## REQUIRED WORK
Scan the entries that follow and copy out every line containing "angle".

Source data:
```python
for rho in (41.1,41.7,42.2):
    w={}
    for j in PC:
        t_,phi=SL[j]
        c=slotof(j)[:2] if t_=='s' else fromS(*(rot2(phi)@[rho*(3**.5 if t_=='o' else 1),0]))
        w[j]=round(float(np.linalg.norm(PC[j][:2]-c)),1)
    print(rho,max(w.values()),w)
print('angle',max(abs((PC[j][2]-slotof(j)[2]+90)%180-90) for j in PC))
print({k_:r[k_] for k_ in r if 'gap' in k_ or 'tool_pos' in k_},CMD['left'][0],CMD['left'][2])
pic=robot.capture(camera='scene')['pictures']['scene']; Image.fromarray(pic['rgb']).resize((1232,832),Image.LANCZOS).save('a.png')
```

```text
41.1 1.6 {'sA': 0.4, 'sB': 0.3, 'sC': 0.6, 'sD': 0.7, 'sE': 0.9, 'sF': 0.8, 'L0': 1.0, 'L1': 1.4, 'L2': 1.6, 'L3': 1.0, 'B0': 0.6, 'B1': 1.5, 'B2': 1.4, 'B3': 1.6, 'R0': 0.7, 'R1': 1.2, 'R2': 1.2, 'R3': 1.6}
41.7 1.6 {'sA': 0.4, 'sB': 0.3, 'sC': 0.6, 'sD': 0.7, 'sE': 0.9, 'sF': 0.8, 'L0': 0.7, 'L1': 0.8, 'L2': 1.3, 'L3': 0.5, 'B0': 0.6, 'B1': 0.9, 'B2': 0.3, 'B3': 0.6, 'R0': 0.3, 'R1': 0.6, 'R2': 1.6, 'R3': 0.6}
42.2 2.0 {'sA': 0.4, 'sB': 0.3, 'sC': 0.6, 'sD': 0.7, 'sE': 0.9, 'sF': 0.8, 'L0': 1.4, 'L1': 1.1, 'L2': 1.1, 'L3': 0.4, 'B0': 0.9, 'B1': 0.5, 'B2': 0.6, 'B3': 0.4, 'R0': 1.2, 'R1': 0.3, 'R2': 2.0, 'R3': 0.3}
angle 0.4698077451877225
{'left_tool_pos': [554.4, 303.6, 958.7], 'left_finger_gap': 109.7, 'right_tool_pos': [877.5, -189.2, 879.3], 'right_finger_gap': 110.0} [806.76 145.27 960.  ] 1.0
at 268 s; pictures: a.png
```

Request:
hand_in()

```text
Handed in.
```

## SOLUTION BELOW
print('angle',max(abs((PC[j][2]-slotof(j)[2]+90)%180-90) for j in PC))
angle 0.4698077451877225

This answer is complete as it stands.